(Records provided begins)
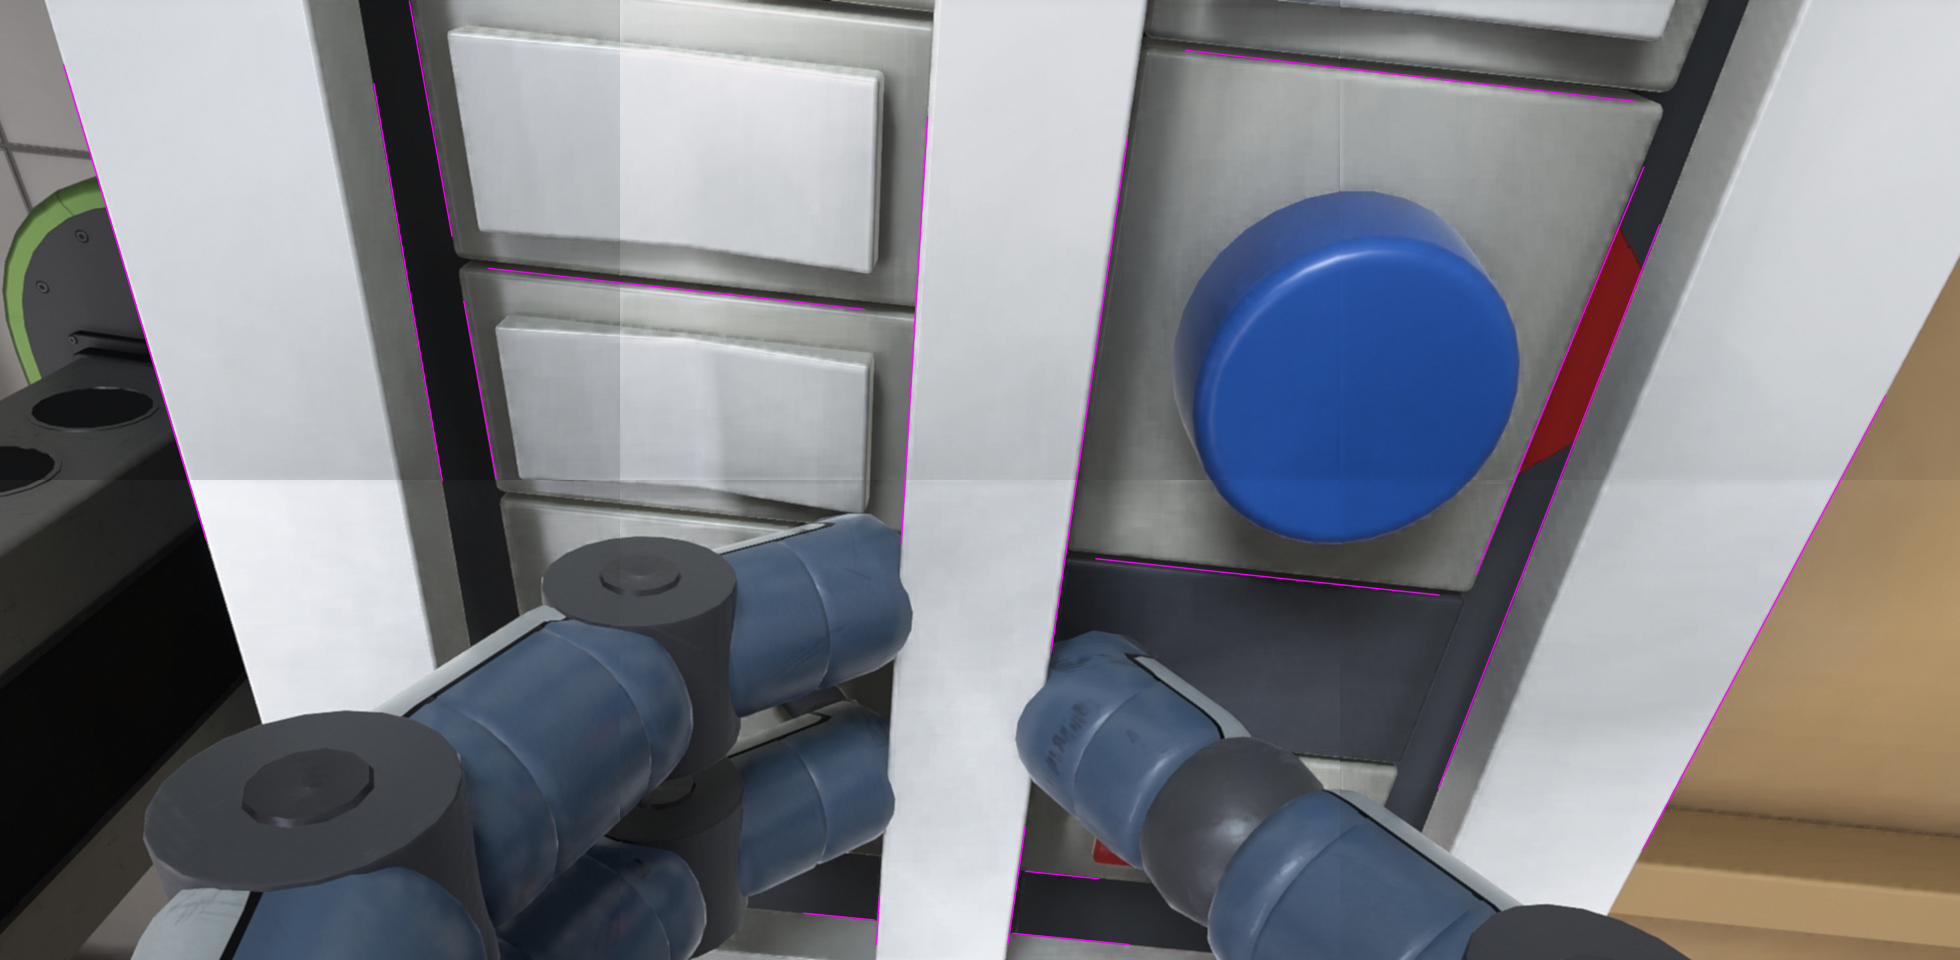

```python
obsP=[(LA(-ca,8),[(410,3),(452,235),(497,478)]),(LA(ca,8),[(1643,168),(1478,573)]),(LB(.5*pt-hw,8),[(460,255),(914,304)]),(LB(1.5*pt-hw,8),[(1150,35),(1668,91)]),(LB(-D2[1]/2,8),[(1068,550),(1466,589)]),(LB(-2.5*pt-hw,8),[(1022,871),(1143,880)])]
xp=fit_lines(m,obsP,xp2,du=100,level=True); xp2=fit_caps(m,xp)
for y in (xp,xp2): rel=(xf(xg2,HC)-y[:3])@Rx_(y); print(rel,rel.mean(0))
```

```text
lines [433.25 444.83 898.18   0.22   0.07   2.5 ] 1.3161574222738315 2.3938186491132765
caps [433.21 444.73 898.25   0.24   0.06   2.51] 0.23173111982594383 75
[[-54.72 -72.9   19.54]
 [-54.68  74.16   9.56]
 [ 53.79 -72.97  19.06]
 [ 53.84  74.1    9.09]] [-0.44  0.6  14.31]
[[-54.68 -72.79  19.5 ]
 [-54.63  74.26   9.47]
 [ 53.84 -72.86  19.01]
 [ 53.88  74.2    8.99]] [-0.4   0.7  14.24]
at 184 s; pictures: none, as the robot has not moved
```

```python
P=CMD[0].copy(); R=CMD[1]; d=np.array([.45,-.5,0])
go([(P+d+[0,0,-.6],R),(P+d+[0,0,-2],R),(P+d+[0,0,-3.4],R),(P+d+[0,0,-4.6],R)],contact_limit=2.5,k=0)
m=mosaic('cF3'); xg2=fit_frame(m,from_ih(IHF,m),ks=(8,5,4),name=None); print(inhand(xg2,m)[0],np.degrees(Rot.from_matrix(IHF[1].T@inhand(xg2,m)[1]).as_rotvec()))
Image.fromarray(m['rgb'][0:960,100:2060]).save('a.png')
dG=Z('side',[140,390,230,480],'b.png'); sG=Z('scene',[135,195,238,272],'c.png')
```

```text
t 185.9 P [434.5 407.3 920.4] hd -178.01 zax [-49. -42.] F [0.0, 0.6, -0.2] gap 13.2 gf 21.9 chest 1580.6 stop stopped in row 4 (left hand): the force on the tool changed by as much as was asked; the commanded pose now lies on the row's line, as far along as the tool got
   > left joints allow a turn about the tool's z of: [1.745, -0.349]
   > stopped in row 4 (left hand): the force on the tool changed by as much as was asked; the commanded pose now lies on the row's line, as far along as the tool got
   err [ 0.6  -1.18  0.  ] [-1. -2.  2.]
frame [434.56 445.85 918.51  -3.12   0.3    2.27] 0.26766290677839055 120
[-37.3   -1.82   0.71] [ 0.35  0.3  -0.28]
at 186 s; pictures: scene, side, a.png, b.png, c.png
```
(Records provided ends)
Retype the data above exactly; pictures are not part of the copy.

```python
obsP=[(LA(-ca,8),[(410,3),(452,235),(497,478)]),(LA(ca,8),[(1643,168),(1478,573)]),(LB(.5*pt-hw,8),[(460,255),(914,304)]),(LB(1.5*pt-hw,8),[(1150,35),(1668,91)]),(LB(-D2[1]/2,8),[(1068,550),(1466,589)]),(LB(-2.5*pt-hw,8),[(1022,871),(1143,880)])]
xp=fit_lines(m,obsP,xp2,du=100,level=True); xp2=fit_caps(m,xp)
for y in (xp,xp2): rel=(xf(xg2,HC)-y[:3])@Rx_(y); print(rel,rel.mean(0))
```

```text
lines [433.25 444.83 898.18   0.22   0.07   2.5 ] 1.3161574222738315 2.3938186491132765
caps [433.21 444.73 898.25   0.24   0.06   2.51] 0.23173111982594383 75
[[-54.72 -72.9   19.54]
 [-54.68  74.16   9.56]
 [ 53.79 -72.97  19.06]
 [ 53.84  74.1    9.09]] [-0.44  0.6  14.31]
[[-54.68 -72.79  19.5 ]
 [-54.63  74.26   9.47]
 [ 53.84 -72.86  19.01]
 [ 53.88  74.2    8.99]] [-0.4   0.7  14.24]
at 184 s; pictures: none, as the robot has not moved
```

```python
P=CMD[0].copy(); R=CMD[1]; d=np.array([.45,-.5,0])
go([(P+d+[0,0,-.6],R),(P+d+[0,0,-2],R),(P+d+[0,0,-3.4],R),(P+d+[0,0,-4.6],R)],contact_limit=2.5,k=0)
m=mosaic('cF3'); xg2=fit_frame(m,from_ih(IHF,m),ks=(8,5,4),name=None); print(inhand(xg2,m)[0],np.degrees(Rot.from_matrix(IHF[1].T@inhand(xg2,m)[1]).as_rotvec()))
Image.fromarray(m['rgb'][0:960,100:2060]).save('a.png')
dG=Z('side',[140,390,230,480],'b.png'); sG=Z('scene',[135,195,238,272],'c.png')
```

```text
t 185.9 P [434.5 407.3 920.4] hd -178.01 zax [-49. -42.] F [0.0, 0.6, -0.2] gap 13.2 gf 21.9 chest 1580.6 stop stopped in row 4 (left hand): the force on the tool changed by as much as was asked; the commanded pose now lies on the row's line, as far along as the tool got
   > left joints allow a turn about the tool's z of: [1.745, -0.349]
   > stopped in row 4 (left hand): the force on the tool changed by as much as was asked; the commanded pose now lies on the row's line, as far along as the tool got
   err [ 0.6  -1.18  0.  ] [-1. -2.  2.]
frame [434.56 445.85 918.51  -3.12   0.3    2.27] 0.26766290677839055 120
[-37.3   -1.82   0.71] [ 0.35  0.3  -0.28]
at 186 s; pictures: scene, side, a.png, b.png, c.png
```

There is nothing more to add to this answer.